Sur la souveraineté et sa diabolisation nationaliste par la gauche radicale qui supporte la gauche libérale, en réfléchissant à cette rationalisation performante contre la souveraineté sans rapport de cohérence avec une pensée élargie sur l’État de droit, ni sur la question de sa rationalisation dans les organisations transnationales : qu’on s’édifie alors de l’idéologie, liberticide par défaut du socle de sable sur lequel elle s’appuie, masqué aux dépens de la protection civique des personnes qu’elle intègre où qu’elles se trouvent — et pire encore concernant celles qu’elles veulent accueillir ou qui tentent de les rallier : ci-gisent les réfugiés et les immigrants. Plus une souveraineté est indéfinie moins elle s’ouvre par peur de disparaître. Que dire si elle n’existe plus sinon que se lèvent alors les hordes sous les bataillons réglés de l’interdit. L’interdit cache la place évidée de la substance. Alors l’autoritarisme exécutif surgit.
Idéologie (parenthèse) :
« Une idéologie est un système prédéfini d’idées [...], à partir desquelles la réalité est analysée, par opposition à une connaissance intuitive de la réalité sensible perçue. De tels systèmes [...] existent dans les domaines politique, social, économique et religieux. Une idéologie est souvent la dimension culturelle d’une institution sociale ou d’un système de pouvoir. Une idéologie est typiquement imposée d’autorité, par un endoctrinement (enseignement) ou de façon imperceptible dans la vie courante (famille, media). Une idéologie dominante est diffuse et omniprésente, mais généralement invisible pour celui qui la partage du fait même qu’elle fonde la façon de voir le monde. »

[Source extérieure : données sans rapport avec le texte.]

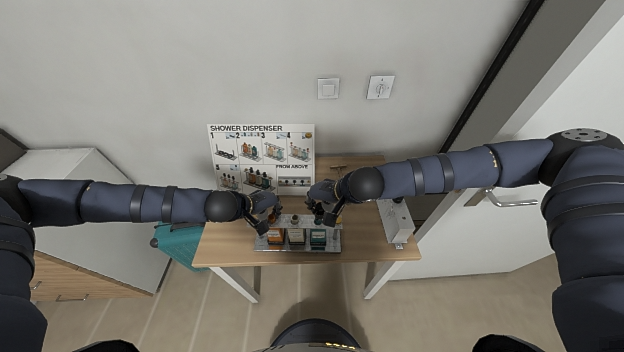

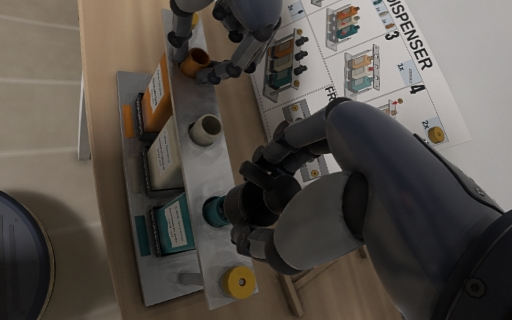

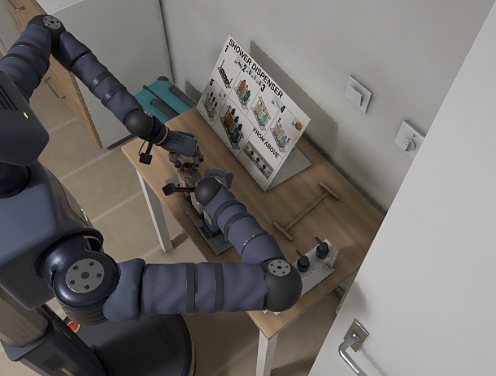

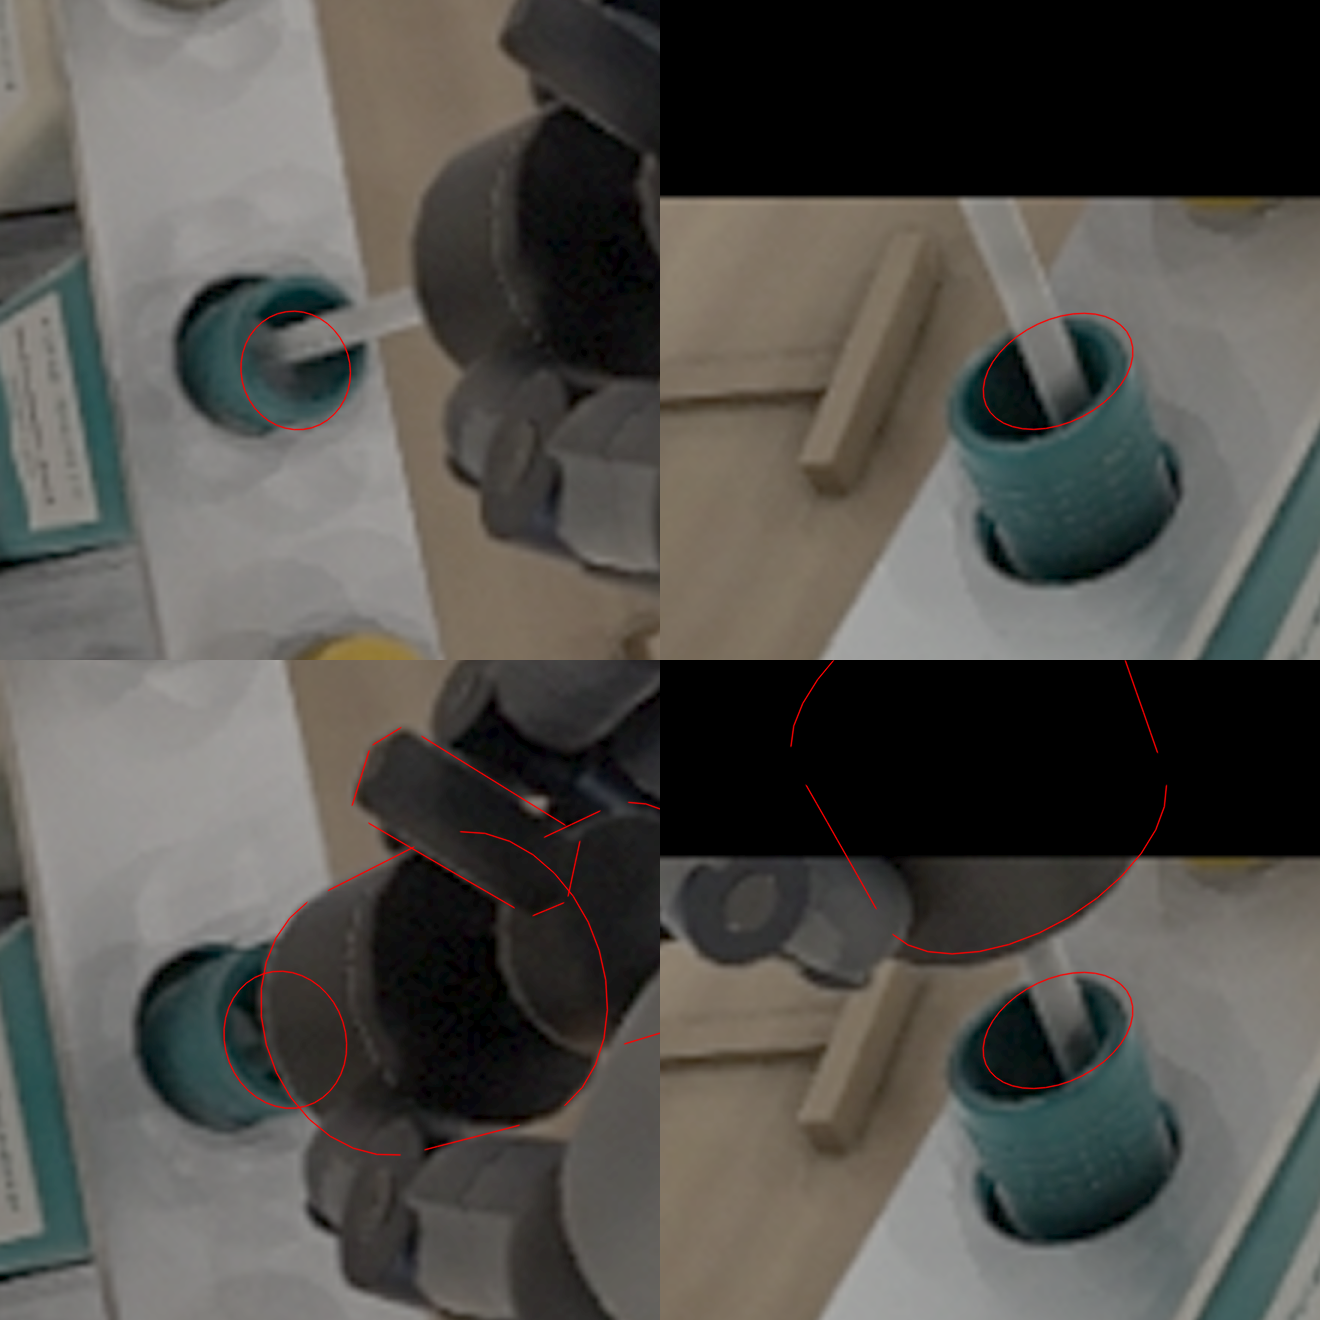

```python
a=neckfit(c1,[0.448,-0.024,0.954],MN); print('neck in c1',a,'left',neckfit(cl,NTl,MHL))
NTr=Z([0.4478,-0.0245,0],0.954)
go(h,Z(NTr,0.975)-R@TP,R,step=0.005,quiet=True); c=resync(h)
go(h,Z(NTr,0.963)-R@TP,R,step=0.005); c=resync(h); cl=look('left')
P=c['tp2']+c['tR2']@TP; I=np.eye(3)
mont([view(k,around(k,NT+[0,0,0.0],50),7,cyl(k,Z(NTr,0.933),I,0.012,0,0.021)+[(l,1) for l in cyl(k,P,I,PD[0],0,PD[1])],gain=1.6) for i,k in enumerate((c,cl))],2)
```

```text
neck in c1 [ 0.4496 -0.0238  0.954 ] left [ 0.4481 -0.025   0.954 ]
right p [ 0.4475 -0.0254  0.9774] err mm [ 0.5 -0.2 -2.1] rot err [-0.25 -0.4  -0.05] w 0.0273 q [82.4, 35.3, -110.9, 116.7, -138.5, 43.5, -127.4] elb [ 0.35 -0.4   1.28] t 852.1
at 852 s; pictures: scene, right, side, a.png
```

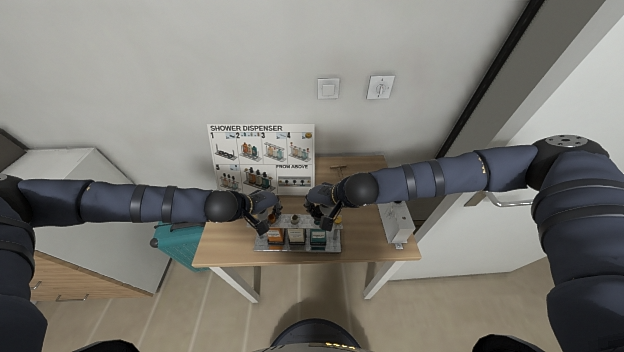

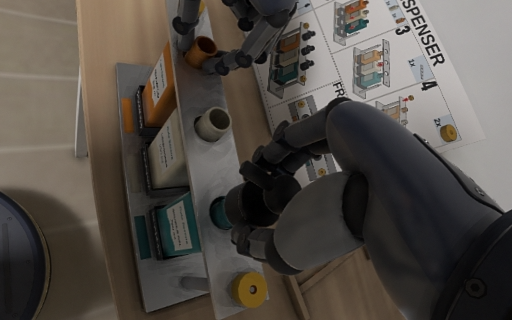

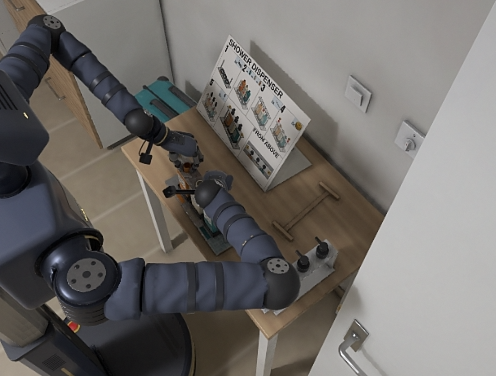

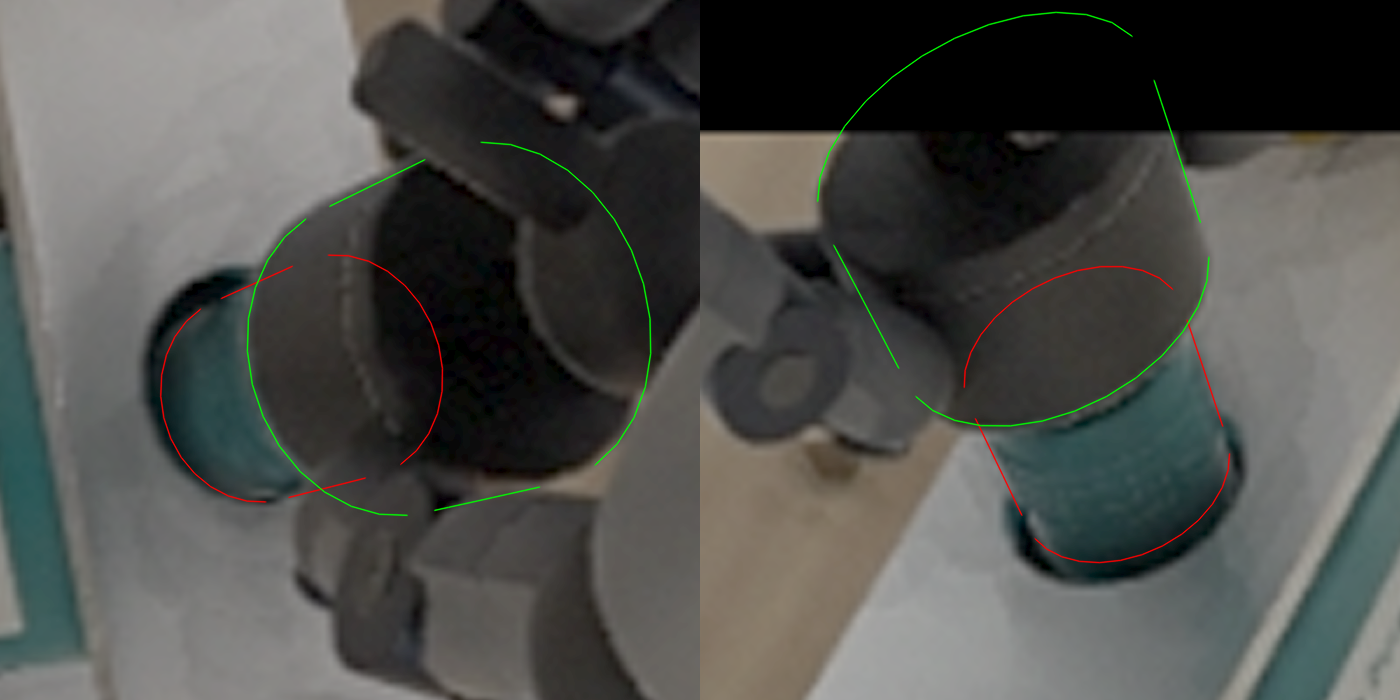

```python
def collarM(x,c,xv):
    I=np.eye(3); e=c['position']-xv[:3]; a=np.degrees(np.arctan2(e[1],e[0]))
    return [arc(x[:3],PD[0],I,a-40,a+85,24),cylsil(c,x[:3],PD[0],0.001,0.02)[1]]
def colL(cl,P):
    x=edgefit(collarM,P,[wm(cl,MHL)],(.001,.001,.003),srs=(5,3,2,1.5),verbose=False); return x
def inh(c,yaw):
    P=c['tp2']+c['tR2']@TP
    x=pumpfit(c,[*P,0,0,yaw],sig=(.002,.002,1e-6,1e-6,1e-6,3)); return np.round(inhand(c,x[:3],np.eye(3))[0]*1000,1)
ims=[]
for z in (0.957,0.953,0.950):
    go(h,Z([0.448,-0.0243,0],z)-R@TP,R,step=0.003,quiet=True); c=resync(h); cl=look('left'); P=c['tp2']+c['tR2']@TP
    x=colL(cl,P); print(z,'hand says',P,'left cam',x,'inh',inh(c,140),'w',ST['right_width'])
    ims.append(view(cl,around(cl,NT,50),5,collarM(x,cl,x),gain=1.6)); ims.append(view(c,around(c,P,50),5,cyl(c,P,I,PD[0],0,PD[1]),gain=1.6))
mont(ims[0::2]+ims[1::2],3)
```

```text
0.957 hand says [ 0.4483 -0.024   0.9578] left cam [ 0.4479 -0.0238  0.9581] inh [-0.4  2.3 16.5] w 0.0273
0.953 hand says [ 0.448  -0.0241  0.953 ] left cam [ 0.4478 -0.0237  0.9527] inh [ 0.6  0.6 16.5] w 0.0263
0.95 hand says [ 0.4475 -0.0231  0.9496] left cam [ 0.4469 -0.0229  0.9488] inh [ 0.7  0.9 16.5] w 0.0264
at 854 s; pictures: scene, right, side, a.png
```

« Pour Karl Marx, l’idéologie est l’ensemble des idées, des valeurs et des normes servant à légitimer la division en classes de la société. L’idéologie au sens marxiste décrit donc l’idéologie dominante en tant que « vision du monde » imposée par la classe dominante. C’est la construction intellectuelle qui expliquerait et justifierait un ordre social existant à partir de raisons naturelles ou religieuses. [...] un voile destiné à cacher la poursuite d’intérêts matériels égoïstes que la classe dominante utiliserait pour renforcer ou étendre sa domination : ainsi pour renforcer le pouvoir en place, l’idéologie de la classe dominante se présenterait de manière que les intérêts de la classe dominante paraissent être les intérêts de tous. » [1]
Nation :
Le mot « nation » est aujourd’hui proscrit en Europe, au contraire des pays des Amérique (tant les pays alignés du nord que les non alignés du sud) et contradictoirement du cadre universel de l’Organisation des Nations Unies, où la nation demeure l’objet symbolique des revendications respectives et des revendications partagées. Non seulement ce mot n’est plus en « odeur de sainteté » dans l’UE mais de plus il paraît y être banni du langage progressiste. Pas seulement pour des raisons morales (contre le nationalisme attribué d’avoir causé des guerres), ni pour faciliter l’intégration européenne dans une représentation commune (une idéologie de l’Union dite pacifique), mais également pour des raisons structurelles, dû au projet européen de fusionner les nations dans une supra-nation qui se construit peu à peu secrètement en dehors de la démocratie directe depuis le Traité de Lisbonne, même si elle paraît à l’instant n’en être qu’à l’auto-dissolution de la nation française sous l’égide du pacte européen franco-germanique, une sorte de suicide vu la réserve des autres en la matière, et à la dissolution de fait de la souveraineté de la Grèce suite à son défaut de paiement perpétuel. Disons, si l’argument de l’endettement permet d’imposer des mesures libérales transnationales qui autrement auraient été refusées, l’oligarchie régionale est de toutes façons connectée et zélée ; avec la perspective de la dissolution des souverainetés militaires, les choses sont bien avancées.
État de droit :
Justement, je me posais la question de savoir quand la nation n’existe plus— c’est-à-dire une fois la souveraineté évacuée du vocabulaire politique — si l’État de droit existait encore, et/ou du moins ce qui pouvait en résulter dans sa signification. Quand j’entendis à la radio, un début d’après-midi, l’expression « État de droit » associée au mot « démocratie ». C’était à propos d’une étude sur les droits sociaux adossée aux concepts de Michel Foucault.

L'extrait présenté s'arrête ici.